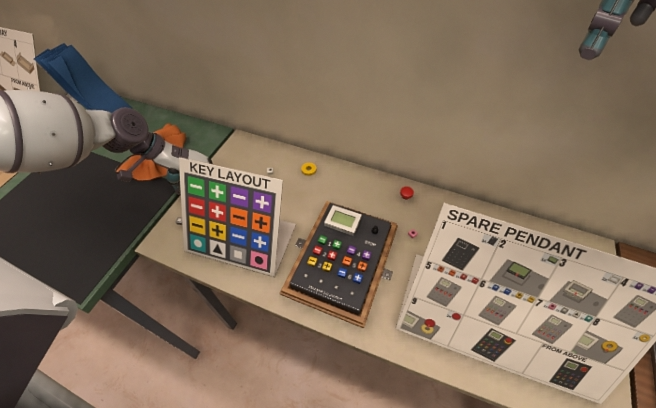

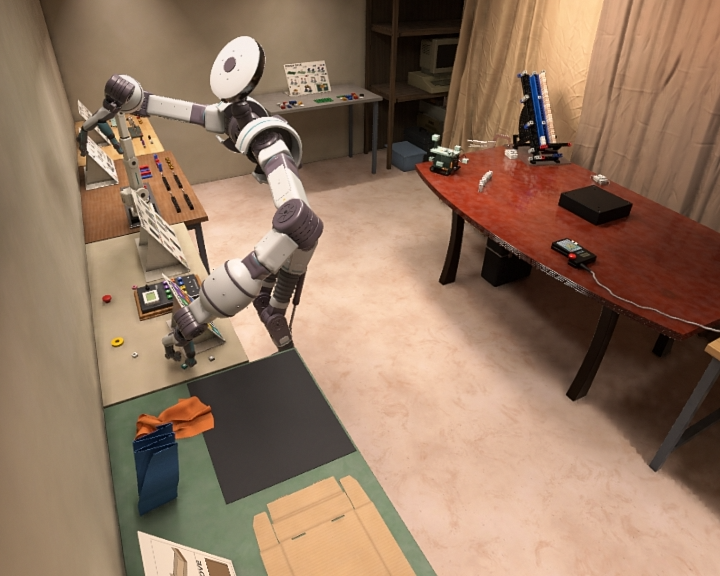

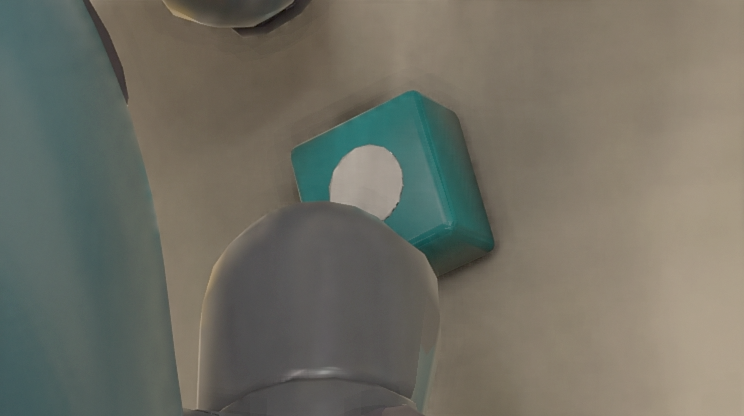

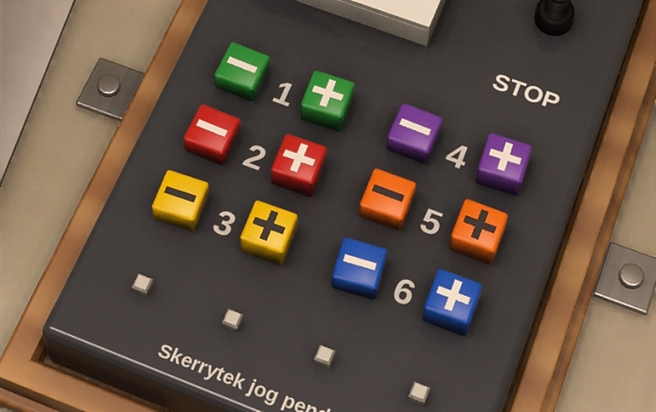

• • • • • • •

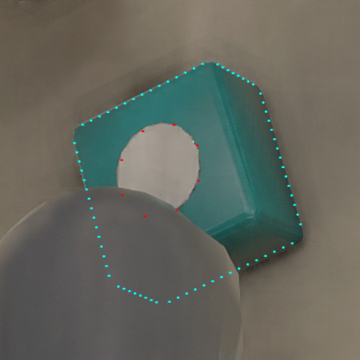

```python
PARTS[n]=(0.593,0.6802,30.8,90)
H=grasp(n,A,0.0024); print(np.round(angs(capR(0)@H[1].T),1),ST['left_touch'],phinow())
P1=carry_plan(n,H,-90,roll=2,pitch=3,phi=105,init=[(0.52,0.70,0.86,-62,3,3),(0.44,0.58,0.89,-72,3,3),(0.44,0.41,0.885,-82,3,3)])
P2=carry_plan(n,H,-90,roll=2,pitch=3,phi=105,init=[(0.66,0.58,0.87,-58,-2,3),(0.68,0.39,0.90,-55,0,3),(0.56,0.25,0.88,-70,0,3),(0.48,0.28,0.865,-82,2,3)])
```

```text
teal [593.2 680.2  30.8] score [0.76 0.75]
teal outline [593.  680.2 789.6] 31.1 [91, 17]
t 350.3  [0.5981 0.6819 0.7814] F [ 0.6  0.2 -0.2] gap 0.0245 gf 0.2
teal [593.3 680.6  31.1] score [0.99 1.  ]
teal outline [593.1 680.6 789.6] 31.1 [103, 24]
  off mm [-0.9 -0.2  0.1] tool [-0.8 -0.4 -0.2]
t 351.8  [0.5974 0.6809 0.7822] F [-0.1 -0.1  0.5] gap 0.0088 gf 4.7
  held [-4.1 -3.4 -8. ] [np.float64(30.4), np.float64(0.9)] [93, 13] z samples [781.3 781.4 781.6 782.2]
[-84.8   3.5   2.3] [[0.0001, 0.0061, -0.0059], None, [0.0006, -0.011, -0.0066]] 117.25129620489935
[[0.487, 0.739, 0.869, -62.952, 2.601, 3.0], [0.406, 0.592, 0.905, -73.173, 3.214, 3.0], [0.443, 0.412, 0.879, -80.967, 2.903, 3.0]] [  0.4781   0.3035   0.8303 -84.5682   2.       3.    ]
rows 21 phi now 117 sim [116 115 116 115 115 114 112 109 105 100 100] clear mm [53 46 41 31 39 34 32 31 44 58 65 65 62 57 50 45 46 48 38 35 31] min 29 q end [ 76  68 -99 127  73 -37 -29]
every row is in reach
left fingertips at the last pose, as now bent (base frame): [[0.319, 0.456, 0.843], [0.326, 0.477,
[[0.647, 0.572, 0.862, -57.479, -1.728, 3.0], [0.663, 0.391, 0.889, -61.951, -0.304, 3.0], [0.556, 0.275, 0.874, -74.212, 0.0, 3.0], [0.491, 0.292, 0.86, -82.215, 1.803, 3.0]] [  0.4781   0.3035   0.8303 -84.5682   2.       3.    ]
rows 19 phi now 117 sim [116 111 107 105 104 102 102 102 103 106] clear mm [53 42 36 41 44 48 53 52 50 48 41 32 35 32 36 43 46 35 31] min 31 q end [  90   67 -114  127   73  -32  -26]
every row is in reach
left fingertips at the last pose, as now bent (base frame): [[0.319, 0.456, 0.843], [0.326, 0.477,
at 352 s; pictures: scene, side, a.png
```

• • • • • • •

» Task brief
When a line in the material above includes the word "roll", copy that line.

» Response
P1=carry_plan(n,H,-90,roll=2,pitch=3,phi=105,init=[(0.52,0.70,0.86,-62,3,3),(0.44,0.58,0.89,-72,3,3),(0.44,0.41,0.885,-82,3,3)])
P2=carry_plan(n,H,-90,roll=2,pitch=3,phi=105,init=[(0.66,0.58,0.87,-58,-2,3),(0.68,0.39,0.90,-55,0,3),(0.56,0.25,0.88,-70,0,3),(0.48,0.28,0.865,-82,2,3)])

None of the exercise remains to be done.